Atmosphere

The environment of the earth is a product of “weather”—of the transport of moisture, of the actions between winds and oceans, of the cycling of energy through biotic systems. Understanding of biological potentials of atmospheric factors involves understanding of atmospheric motions affecting transport and mixing of contaminants and the processes of deposition of radionuclides from atmosphere to earth.
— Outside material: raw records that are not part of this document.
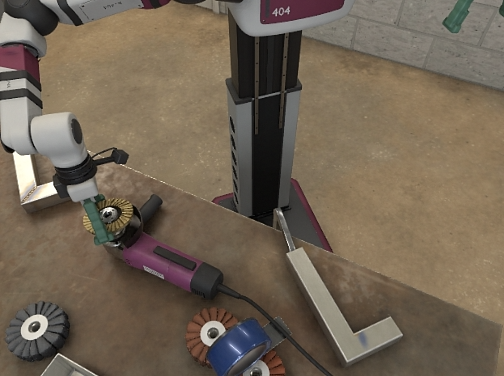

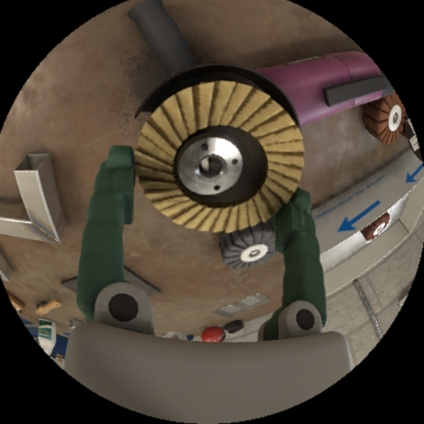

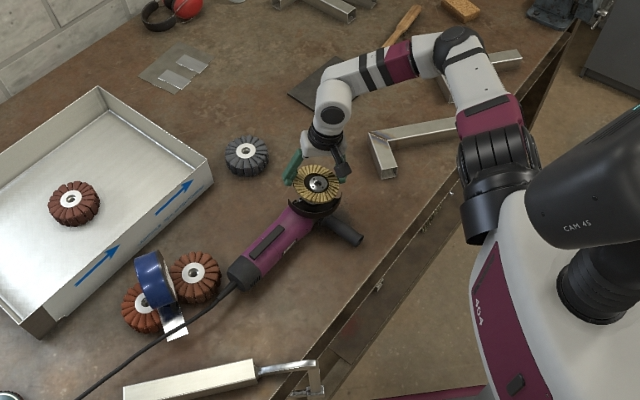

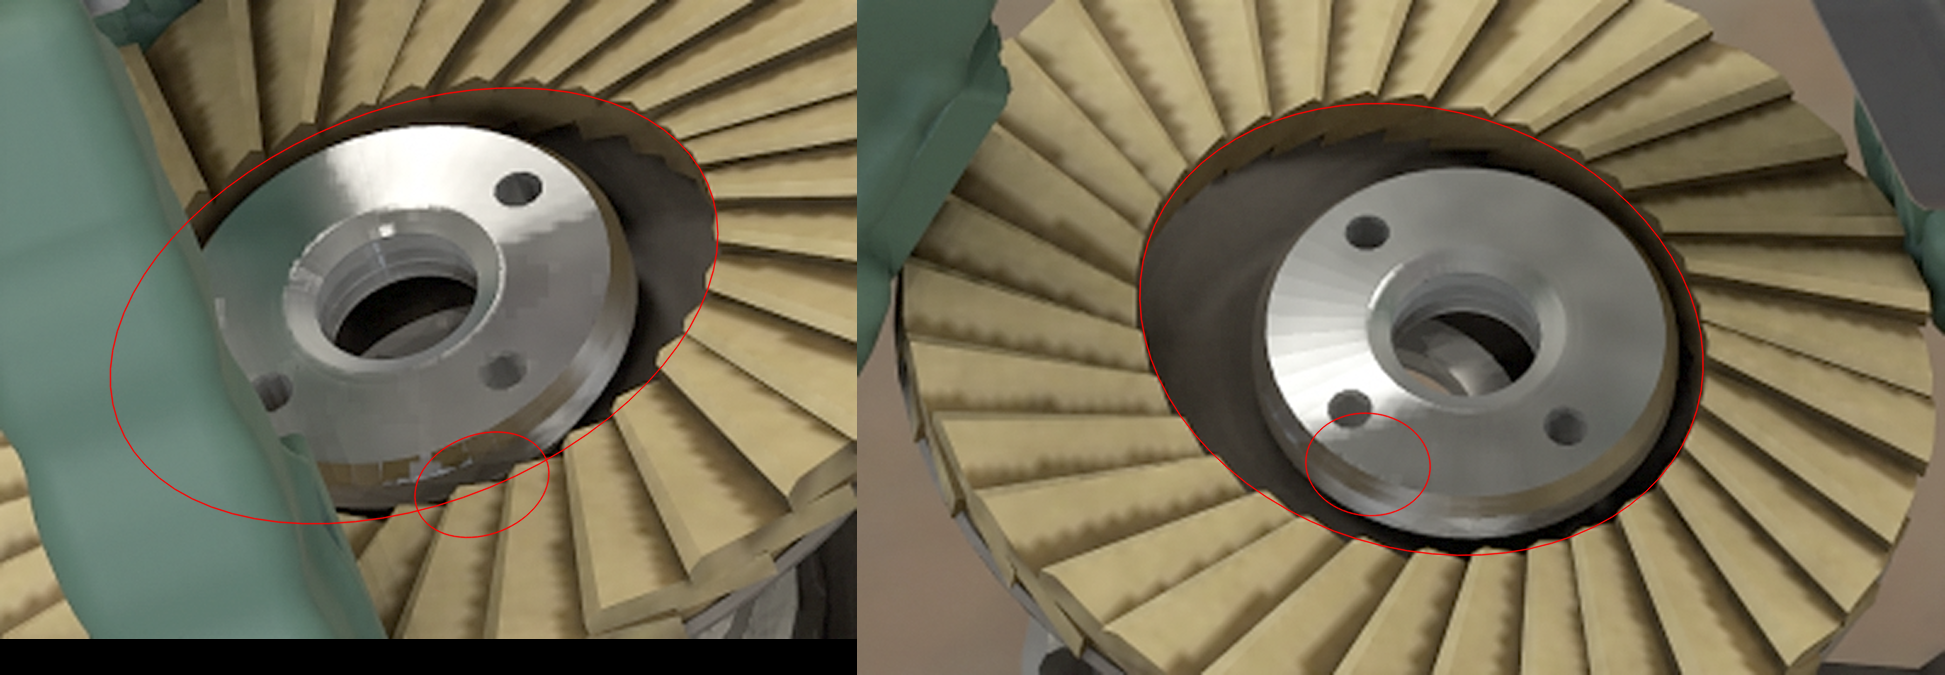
Network of towers on the Atomic Energy Commission reservation near Richland, Washington, used by atmospheric physicists in measuring quantity, concentration, and dilution of radioactive materials in the atmosphere.

At some thousands of feet above the earth’s surface—at 30,000 to 40,000 feet in the middle and polar latitudes and at 50,000 to 60,000 feet in the tropics—there is a level, the tropopause, at which air temperature, rather than decreasing, becomes constant or increases with height. Below this level is the troposphere, the turbulent zone of clouds, rain, and fog. Above it is the stratosphere, where there is no turbulence and only a slow mixing of dry and cloudless air. The stratosphere continues to a height of about 100,000 feet. Investigators have noted the importance of rain or snow in washing fallout particles from the air in the troposphere. There is disagreement on the precise modes of distribution of radioactive materials projected into the stratosphere.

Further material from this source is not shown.